Branchial NH 4 + ‐dependent Acid‐base Transport Mechanisms and Energy Metabolism of Squid ( Sepioteuthis lessoniana ) Affected by Seawater Acidification

Abstract

CO2 induced pH fluctuation in the extracellular compartments are a unifying physiological phenomenon that all animals are confronted with. Cephalopods have evolved acid-base regulatory abilities to accommodate temporal pH fluctuations via highly pH sensitive hemocyanins. Interestingly, it has been suggested that metabolic energetic limitations may be a critical factor when exposed to acidified seawater. Here we show the effects of short-term (few hours) to medium-term (up to 168 h) seawater acidification on pelagic squids, Sepioteuthis lessoniana. Routine metabolic rates, NH4+ secretion and extracellular acid-base balance were monitored during exposure to control (pH 8.1) and acidified conditions of pH 7.7 and 7.3 along a period of 168h.

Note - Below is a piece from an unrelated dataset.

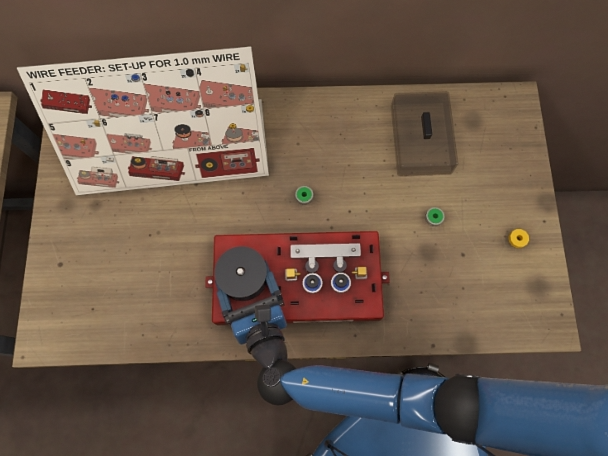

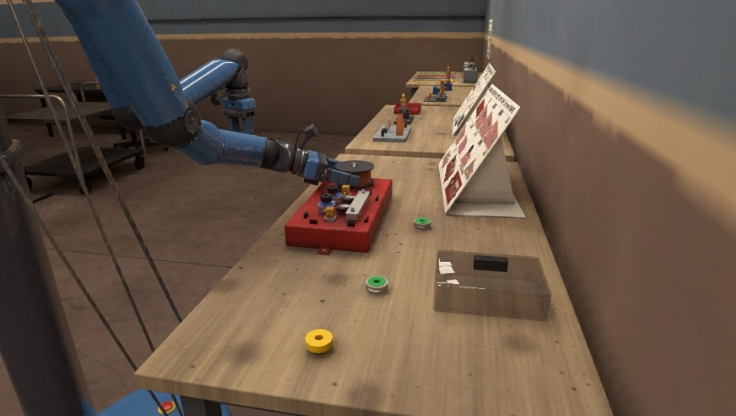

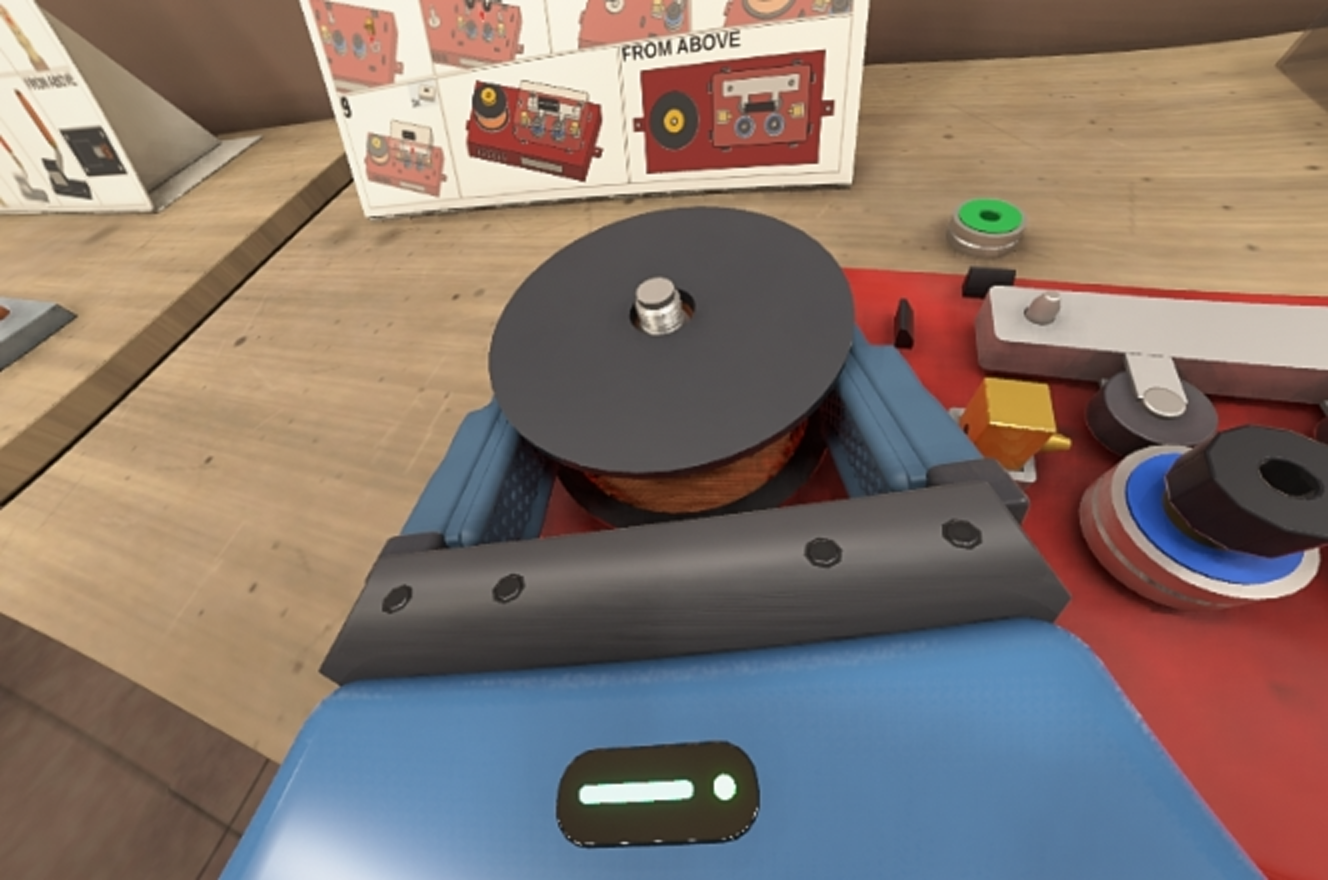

Metabolic rates were significantly depressed by 40% after 168 hours in pH 7.3 conditions exposure. The extracellular pH is fully restored within 20 h and is maintained along the period of 168 h, and the accompanied acid-base transporter transcripts were up-regulated including V-type H+-ATPase (VHA), Rhesus protein (RhP), Na/HCO3- cotransporter (NBC) and cystolic carbonic anhydrase (CAc). Immunohistochemical analyses demonstrated co-localization of Na+/K+-ATPase (NKA), VHA in basolateral and Na+/H+-exchanger 3 (NHE3), RhP in apical membranes of the branchial epithelium. Protein levels of branchial VHA and RhP were increased in response to acidified conditions. The present work demonstrated the NH4+ based proton secretion via RhP may contribute to a well-developed acid-base regulatory machinery in branchial epithelia of cephalopods.